The day my water broke- I was home alone sitting at the computer just playing games and then suddenly I felt like I was on my menstrual cycle again and I knew that wasn’t right so I when to the bathroom and saw that the moister coming from me was clear and I knew it was my water. To check I called my aunt who is a labor and delivery nurse and told me what happened and she told me that I was correct and I needed to get the hospital and I told her that I was home alone with no car and she said that she would come and get me but she lives and hour away. So I told her not to worry about it because I could call my brothers, she told me that she would come anyway. But before I called my brothers I called Shaun to tell him that the baby was coming but he was in a concert singing but I called multiple times as soon as he got the message he left the concert and got Lanette and grabbed what they needed. But I got hold of my brothers and they all came home about the same time but my parents were still away and they didn’t have a cellphone to get hold of them on. When my older brother and I were on the way out of the door to go to the hospital my parents showed up and wonder what was going on. With a quick rundown of what just happened my parents quickly told me to grab what they thought I needed and then out the door we went to the hospital.
Once we got to the hospital around 9:30 ish at night probably closer to 10 but we got there and signed papers saying that I was being emitted into the hospital to deliver the baby. I made sure that I went to the bathroom before they did anything to me; after I was done I changed into the hospital gown and laid there in the bed until my aunt, Shaun and Lanette showed up. The birth father was out of state for his brother to graduate from the marines so he wasn’t there and I had no way of getting hold of him. As I was lying in the bed I wanted to see how long I could last before I needed the epidural but they told me that I would have to have to put Pitocin in me to make my contractions harder. After I knew that I wanted the epidural before the Pitocin. Just to let you know the epidural is not that bad I am even afraid of needles and I didn’t really feel a thing. But anyway when I had the epidural in I searched for the birth fathers hotel to tell him that my water broke and I was going into labor. I found the hotel but I couldn’t find the phone number so Shaun finished it for me and got him on the phone for me so I could talk to him. With a long discussion the birth father got on an airplane to get to the hospital to be there for me even if he wasn’t going to be there when the baby was born.

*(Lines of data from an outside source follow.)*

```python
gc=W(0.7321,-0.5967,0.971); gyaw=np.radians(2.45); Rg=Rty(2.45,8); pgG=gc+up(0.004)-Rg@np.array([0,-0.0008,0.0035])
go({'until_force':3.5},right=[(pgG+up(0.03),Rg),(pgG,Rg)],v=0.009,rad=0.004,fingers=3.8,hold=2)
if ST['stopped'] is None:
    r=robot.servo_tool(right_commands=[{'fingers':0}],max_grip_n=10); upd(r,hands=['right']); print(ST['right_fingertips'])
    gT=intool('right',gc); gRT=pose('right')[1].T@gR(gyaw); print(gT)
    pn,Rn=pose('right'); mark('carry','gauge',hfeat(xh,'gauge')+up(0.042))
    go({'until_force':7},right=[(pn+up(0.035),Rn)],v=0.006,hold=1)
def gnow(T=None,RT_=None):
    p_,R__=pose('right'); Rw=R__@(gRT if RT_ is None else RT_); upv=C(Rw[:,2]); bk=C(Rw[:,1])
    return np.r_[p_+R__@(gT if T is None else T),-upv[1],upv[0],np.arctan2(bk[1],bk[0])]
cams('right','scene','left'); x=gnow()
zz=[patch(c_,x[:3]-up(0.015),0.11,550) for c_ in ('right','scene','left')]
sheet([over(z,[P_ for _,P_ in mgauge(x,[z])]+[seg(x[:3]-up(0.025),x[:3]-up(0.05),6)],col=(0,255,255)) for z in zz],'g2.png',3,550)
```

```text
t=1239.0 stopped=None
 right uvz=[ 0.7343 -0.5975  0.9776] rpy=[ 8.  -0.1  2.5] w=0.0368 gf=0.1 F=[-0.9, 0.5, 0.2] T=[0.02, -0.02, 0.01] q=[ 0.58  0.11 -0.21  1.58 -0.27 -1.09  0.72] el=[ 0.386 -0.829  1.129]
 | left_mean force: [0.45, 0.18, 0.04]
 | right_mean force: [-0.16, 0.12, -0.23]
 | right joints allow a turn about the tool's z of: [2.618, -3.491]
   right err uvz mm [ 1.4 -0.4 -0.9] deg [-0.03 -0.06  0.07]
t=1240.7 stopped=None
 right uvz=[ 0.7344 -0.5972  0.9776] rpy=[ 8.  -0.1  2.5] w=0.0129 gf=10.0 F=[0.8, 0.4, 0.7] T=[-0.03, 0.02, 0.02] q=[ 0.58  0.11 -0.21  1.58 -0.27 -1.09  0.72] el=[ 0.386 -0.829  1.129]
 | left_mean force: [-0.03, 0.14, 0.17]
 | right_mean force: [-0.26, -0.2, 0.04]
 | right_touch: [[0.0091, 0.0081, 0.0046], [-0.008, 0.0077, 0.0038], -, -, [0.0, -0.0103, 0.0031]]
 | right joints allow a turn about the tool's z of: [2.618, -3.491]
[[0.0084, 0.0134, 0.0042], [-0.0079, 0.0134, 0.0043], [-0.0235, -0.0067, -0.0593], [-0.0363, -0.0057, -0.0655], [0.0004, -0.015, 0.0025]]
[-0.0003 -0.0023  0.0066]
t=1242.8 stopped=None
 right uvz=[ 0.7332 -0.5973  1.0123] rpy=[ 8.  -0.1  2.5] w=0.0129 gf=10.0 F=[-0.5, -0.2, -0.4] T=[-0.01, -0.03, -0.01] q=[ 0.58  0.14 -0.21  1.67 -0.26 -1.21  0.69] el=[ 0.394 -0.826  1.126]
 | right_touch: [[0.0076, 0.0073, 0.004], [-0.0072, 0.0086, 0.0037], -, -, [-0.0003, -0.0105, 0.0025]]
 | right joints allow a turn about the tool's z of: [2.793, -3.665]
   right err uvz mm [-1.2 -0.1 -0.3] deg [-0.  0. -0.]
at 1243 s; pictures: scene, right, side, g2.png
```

Knowing that he was on his way I could start relaxing before I had to start pushing the baby out.
The nurse continued to check the monitors every 15 to 30 minutes. As it got closer the nurse kept on checking how much I was dilated but she couldn’t feel how much I was dilated to so she came back later and told me that I was already dilated. But, I had to wait because the doctor was in an emergency C-section so I couldn’t start pushing yet. So I waited until the doctor was finished but the nurse thought I couldn’t wait any longer so she told me that I had to start pushing. When they try to put the stirrups up to put my feet in the right stirrup was broken so Lanette was holding up my leg for a while until my leg got heavy because of my dead weight so my mom took over. After 10 to 15 minutes of pushing the nurse told me that the baby was about to crown where you can see the top of the head and that I needed to stop pushing because she didn’t want to catch the baby. I will tell you right now once you start pushing there is no way of stopping. Luckily, the doctor came in I can’t really remember what she said but she was glad that I started pushing already. As my doctor came in she told me what to do with sets of breathing and pushing, it was 10 seconds of pushing and three to four deep breaths. Than 22 to 25 minutes of pushing and 11 hours of labor, the little baby girl we will always love finally came into the world.
As the nurse was cleaning her up the nurse told me that she was breathing rather quickly and that they should g take x-rays on her chest but the nurse let me hold her for a while before they took her away I held her for a minute then I passed her to Lanette to give her to the nurse to check out her chest. They were cleaning me up and moving out of the delivery room to the resting room while I waited to get the result of her chest. I honestly don’t remember how long it took but it seemed like hours to wait for the results but the doctor came in and hoped we hoped for good news. But it wasn’t she had a diaphragmic hernia, which is a whole in the diaphragm and most of her lower organs, came up into her chest cavity around lung. So they told me to help her they had to send her to Primary Children’s Hospital to get more of a diagnosis on her condition on what they can do to treat the condition. But I had to stay at the hospital I had her while she had to take an ambulance up to Primary Children’s Hospital. When I got to see her again after I held her she was in an incubator on oxygen and was sedated. So Shaun and Lanette followed the ambulance up to Primary Children’s Hospital so she wouldn’t be alone.
Throughout the whole day I got calls from Primary Children’s Hospital while I was resting at the hospital I had her in and I couldn’t leave until 24 hours after I had her. Later on that day the birth father showed up and I was excited to see him but I was also sad that he could not see the daughter he help create. It was a long 24 hours until I got to see her again but luckily I got out a little earlier than 24 hours and a different doctor released me and told me that I have to watch how my body feels and if I feel if there is something wrong I need to come back. When I was released my mother drove the birth father and I up to the hospital. But when we got there she was about to go into surgery to close her diaphragm but they let us see her (the birth fathers family and mine) before she goes into surgery. It was so hard seeing her on IV’s, oxygen and sudation, and not being able to be held by anyone but only being touched small parts of her face, arms, back of her hand, and her legs. It was hard to control the earge of wanting to hold her to make her pain go away.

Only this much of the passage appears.